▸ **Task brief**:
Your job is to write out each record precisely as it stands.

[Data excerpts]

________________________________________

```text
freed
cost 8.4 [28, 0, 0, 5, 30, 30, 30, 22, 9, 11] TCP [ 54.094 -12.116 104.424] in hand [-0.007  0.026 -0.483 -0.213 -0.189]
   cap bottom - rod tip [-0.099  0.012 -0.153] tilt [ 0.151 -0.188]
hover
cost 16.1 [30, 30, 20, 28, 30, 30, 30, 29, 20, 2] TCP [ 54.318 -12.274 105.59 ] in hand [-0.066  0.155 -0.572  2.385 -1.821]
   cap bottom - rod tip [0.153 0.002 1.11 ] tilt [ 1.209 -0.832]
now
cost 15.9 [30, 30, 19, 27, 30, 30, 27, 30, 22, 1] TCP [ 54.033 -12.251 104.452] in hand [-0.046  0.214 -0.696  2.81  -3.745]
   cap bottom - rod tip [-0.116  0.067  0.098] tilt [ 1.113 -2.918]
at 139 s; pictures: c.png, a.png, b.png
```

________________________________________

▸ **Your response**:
```text
freed
cost 8.4 [28, 0, 0, 5, 30, 30, 30, 22, 9, 11] TCP [ 54.094 -12.116 104.424] in hand [-0.007  0.026 -0.483 -0.213 -0.189]
   cap bottom - rod tip [-0.099  0.012 -0.153] tilt [ 0.151 -0.188]
hover
cost 16.1 [30, 30, 20, 28, 30, 30, 30, 29, 20, 2] TCP [ 54.318 -12.274 105.59 ] in hand [-0.066  0.155 -0.572  2.385 -1.821]
   cap bottom - rod tip [0.153 0.002 1.11 ] tilt [ 1.209 -0.832]
now
cost 15.9 [30, 30, 19, 27, 30, 30, 27, 30, 22, 1] TCP [ 54.033 -12.251 104.452] in hand [-0.046  0.214 -0.696  2.81  -3.745]
   cap bottom - rod tip [-0.116  0.067  0.098] tilt [ 1.113 -2.918]
at 139 s; pictures: c.png, a.png, b.png
```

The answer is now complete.